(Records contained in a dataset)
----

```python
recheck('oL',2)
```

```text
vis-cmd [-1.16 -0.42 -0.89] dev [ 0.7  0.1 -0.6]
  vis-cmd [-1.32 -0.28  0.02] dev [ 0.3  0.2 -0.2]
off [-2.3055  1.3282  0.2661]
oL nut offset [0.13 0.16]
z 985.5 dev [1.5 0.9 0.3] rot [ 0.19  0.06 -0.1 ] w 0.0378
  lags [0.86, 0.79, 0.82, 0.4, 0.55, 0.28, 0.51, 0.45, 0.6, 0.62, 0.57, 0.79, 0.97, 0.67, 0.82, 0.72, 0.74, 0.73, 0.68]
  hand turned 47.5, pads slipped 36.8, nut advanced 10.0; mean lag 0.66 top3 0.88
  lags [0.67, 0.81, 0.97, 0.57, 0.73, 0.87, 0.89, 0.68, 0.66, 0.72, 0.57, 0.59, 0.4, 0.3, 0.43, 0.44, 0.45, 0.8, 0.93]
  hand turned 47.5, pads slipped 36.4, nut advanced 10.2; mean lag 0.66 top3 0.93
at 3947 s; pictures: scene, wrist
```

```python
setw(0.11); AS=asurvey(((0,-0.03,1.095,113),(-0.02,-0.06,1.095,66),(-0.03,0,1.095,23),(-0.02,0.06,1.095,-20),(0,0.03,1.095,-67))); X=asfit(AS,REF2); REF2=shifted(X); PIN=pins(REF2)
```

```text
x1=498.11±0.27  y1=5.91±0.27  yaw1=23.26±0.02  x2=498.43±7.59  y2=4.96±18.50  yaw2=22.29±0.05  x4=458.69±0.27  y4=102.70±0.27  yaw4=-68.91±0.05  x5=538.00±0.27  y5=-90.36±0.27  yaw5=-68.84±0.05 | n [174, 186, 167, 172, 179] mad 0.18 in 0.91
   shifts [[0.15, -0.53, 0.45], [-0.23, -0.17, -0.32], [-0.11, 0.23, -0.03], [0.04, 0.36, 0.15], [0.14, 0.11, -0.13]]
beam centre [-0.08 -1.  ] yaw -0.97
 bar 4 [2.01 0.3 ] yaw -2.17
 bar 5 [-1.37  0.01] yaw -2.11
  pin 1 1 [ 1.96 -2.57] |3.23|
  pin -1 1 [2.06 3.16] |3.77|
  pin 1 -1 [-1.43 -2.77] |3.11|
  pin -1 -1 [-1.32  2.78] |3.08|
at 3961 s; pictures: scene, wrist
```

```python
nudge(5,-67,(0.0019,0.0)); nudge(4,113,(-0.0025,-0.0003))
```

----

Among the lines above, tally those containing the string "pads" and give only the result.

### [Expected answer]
2